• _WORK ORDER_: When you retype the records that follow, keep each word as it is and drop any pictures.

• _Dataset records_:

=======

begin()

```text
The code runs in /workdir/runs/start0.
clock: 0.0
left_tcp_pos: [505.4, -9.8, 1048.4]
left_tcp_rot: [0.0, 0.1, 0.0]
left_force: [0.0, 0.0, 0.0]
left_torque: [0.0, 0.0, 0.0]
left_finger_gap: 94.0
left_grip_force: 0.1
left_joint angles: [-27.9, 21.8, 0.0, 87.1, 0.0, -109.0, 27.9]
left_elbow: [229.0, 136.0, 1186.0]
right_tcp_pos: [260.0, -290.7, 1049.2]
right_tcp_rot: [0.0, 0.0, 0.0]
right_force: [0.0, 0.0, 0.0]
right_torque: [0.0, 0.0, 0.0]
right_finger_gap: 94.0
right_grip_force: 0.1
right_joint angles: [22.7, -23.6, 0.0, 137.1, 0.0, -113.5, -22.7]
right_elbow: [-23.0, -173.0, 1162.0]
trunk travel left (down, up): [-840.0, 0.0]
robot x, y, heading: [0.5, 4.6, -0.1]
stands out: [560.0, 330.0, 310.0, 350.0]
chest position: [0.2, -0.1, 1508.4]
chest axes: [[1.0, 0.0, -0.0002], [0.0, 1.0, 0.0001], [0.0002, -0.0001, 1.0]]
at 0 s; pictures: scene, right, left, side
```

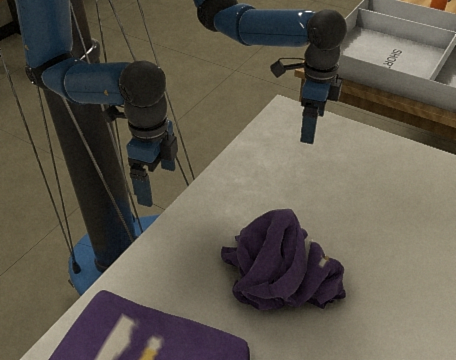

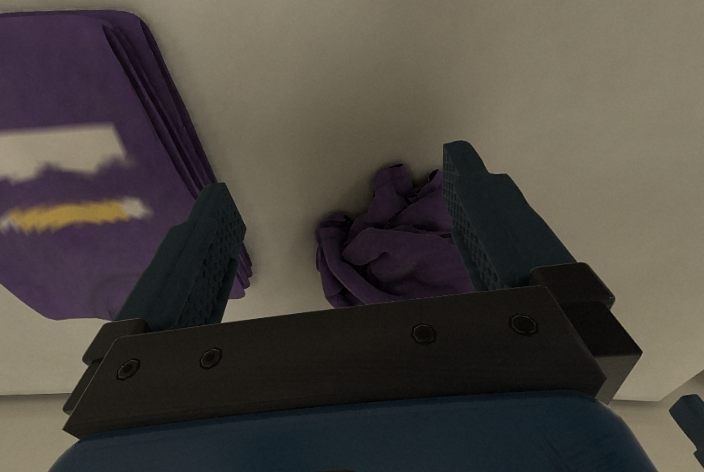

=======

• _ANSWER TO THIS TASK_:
begin()

```text
The code runs in /workdir/runs/start0.
clock: 0.0
left_tcp_pos: [505.4, -9.8, 1048.4]
left_tcp_rot: [0.0, 0.1, 0.0]
left_force: [0.0, 0.0, 0.0]
left_torque: [0.0, 0.0, 0.0]
left_finger_gap: 94.0
left_grip_force: 0.1
left_joint angles: [-27.9, 21.8, 0.0, 87.1, 0.0, -109.0, 27.9]
left_elbow: [229.0, 136.0, 1186.0]
right_tcp_pos: [260.0, -290.7, 1049.2]
right_tcp_rot: [0.0, 0.0, 0.0]
right_force: [0.0, 0.0, 0.0]
right_torque: [0.0, 0.0, 0.0]
right_finger_gap: 94.0
right_grip_force: 0.1
right_joint angles: [22.7, -23.6, 0.0, 137.1, 0.0, -113.5, -22.7]
right_elbow: [-23.0, -173.0, 1162.0]
trunk travel left (down, up): [-840.0, 0.0]
robot x, y, heading: [0.5, 4.6, -0.1]
stands out: [560.0, 330.0, 310.0, 350.0]
chest position: [0.2, -0.1, 1508.4]
chest axes: [[1.0, 0.0, -0.0002], [0.0, 1.0, 0.0001], [0.0002, -0.0001, 1.0]]
at 0 s; pictures: scene, right, left, side
```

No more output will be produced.